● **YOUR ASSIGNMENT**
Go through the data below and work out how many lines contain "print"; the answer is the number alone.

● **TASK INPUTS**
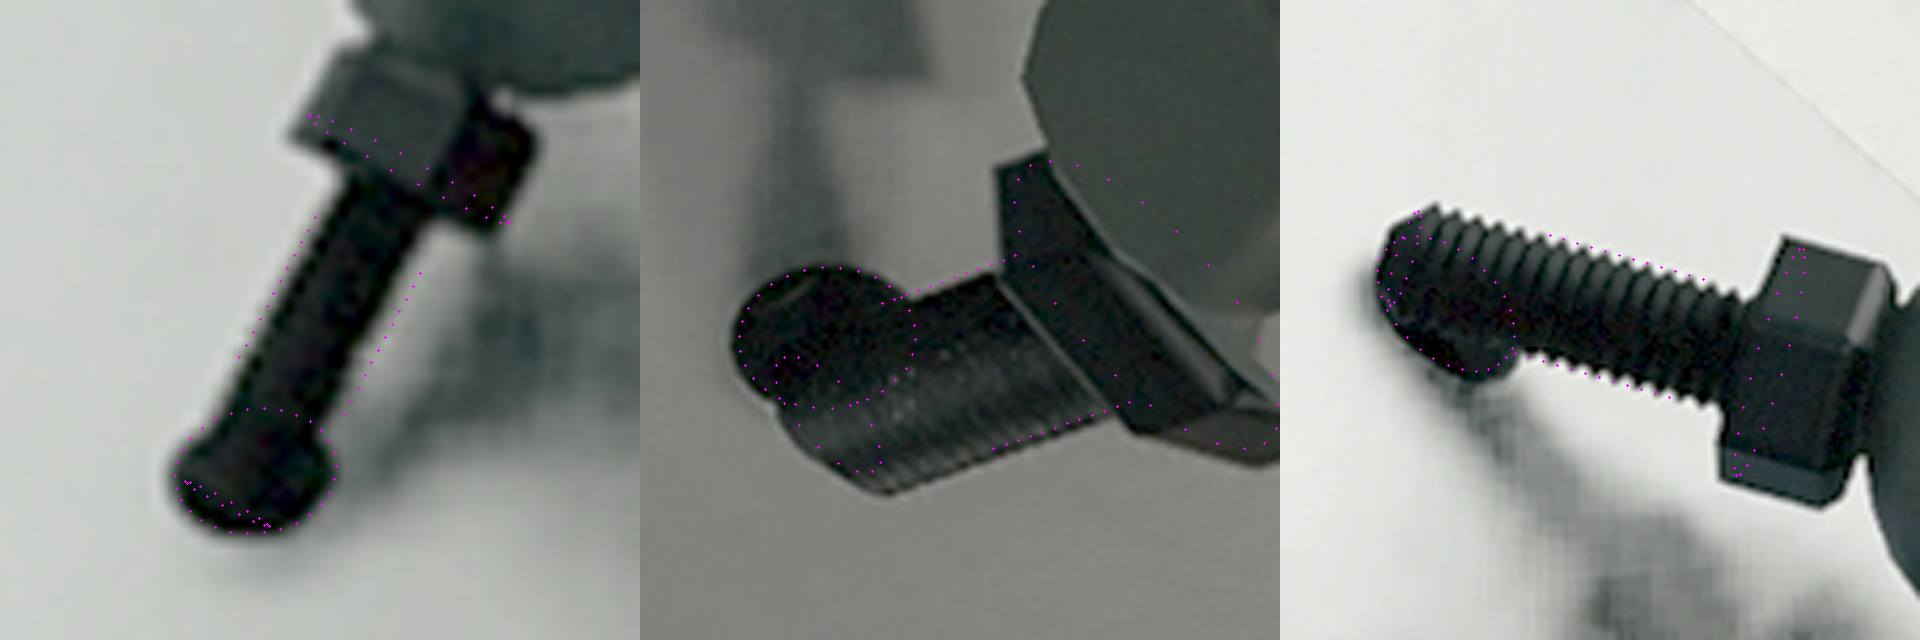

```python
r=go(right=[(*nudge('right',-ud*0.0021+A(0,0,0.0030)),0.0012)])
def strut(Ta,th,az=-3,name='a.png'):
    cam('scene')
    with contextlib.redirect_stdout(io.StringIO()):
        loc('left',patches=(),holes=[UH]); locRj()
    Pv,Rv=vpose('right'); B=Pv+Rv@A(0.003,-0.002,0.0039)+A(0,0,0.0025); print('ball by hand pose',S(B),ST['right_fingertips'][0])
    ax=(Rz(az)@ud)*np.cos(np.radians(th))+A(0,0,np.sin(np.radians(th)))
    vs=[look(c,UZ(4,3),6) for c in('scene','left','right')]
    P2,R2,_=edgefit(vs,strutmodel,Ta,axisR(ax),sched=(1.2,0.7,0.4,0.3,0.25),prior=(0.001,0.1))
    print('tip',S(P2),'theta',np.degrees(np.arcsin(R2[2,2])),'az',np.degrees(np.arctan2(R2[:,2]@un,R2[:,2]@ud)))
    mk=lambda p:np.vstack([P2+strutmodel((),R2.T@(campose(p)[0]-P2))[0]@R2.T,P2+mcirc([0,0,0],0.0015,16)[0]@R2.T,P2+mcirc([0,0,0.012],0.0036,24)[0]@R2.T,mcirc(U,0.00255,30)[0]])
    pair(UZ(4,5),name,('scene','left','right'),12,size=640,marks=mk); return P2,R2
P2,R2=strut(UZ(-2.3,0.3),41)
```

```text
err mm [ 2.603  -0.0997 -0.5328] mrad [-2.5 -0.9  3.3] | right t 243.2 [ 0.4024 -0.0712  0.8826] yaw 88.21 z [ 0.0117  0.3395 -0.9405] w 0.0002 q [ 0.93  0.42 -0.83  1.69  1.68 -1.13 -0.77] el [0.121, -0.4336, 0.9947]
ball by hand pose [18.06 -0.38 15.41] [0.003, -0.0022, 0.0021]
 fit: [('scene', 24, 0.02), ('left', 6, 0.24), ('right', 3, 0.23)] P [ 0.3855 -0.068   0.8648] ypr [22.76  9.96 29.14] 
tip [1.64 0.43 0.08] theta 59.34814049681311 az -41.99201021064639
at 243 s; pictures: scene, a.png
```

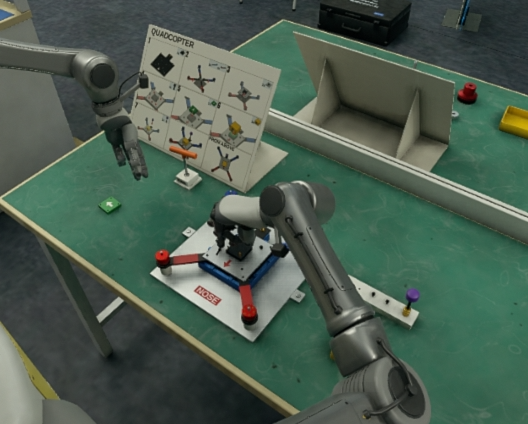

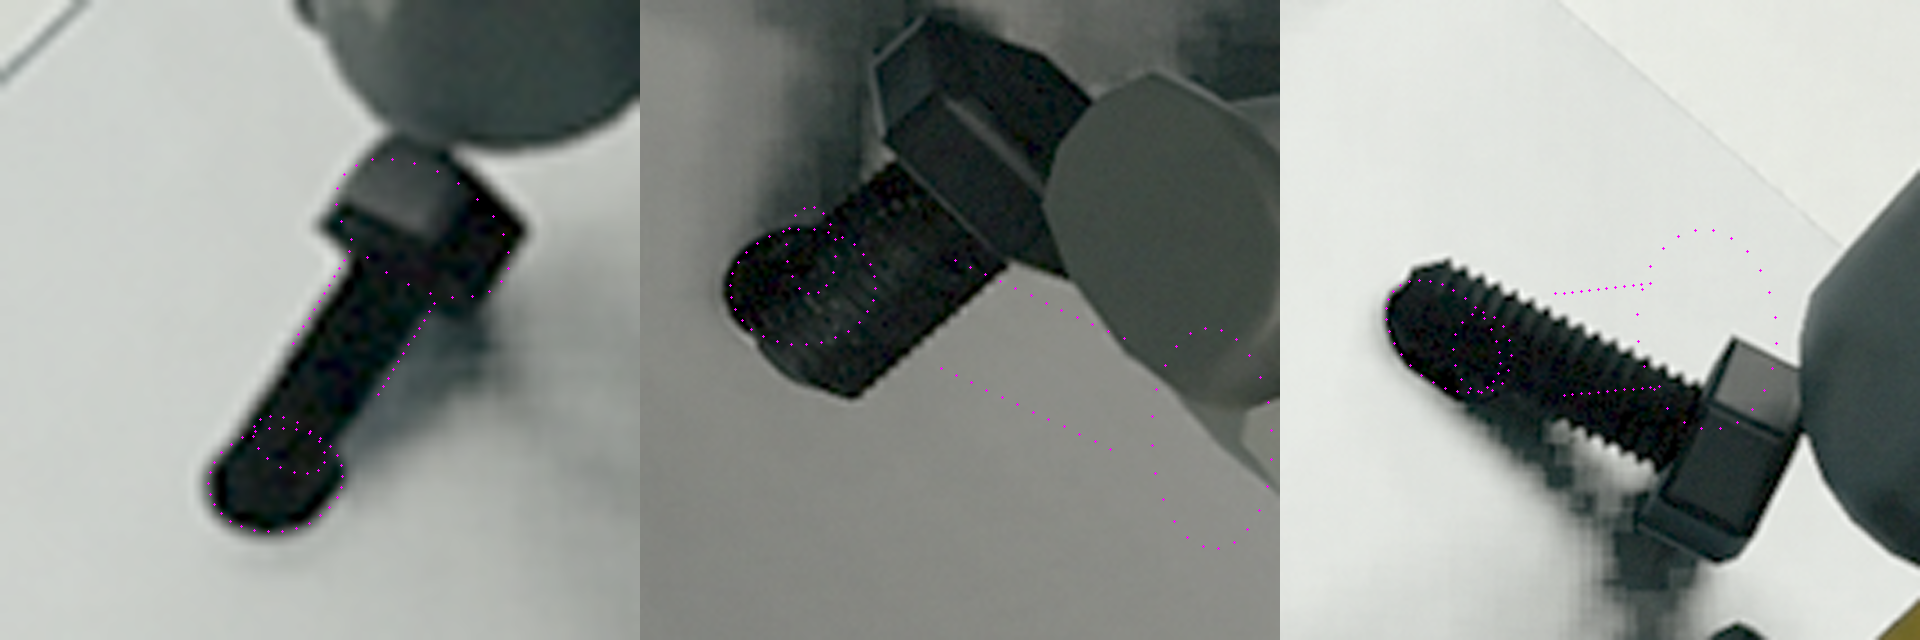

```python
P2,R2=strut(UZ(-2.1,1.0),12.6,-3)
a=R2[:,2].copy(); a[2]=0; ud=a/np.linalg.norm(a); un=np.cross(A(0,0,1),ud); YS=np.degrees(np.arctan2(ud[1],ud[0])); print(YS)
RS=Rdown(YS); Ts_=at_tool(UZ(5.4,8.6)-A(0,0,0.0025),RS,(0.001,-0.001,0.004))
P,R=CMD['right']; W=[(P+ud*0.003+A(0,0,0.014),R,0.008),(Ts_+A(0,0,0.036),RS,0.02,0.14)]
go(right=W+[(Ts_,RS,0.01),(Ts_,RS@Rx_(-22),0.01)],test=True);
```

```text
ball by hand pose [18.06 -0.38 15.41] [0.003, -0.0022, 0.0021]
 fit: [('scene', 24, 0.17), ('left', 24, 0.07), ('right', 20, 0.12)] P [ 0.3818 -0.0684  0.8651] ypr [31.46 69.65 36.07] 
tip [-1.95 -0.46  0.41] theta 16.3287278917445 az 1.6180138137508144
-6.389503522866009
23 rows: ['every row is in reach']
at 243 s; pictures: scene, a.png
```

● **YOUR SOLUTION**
3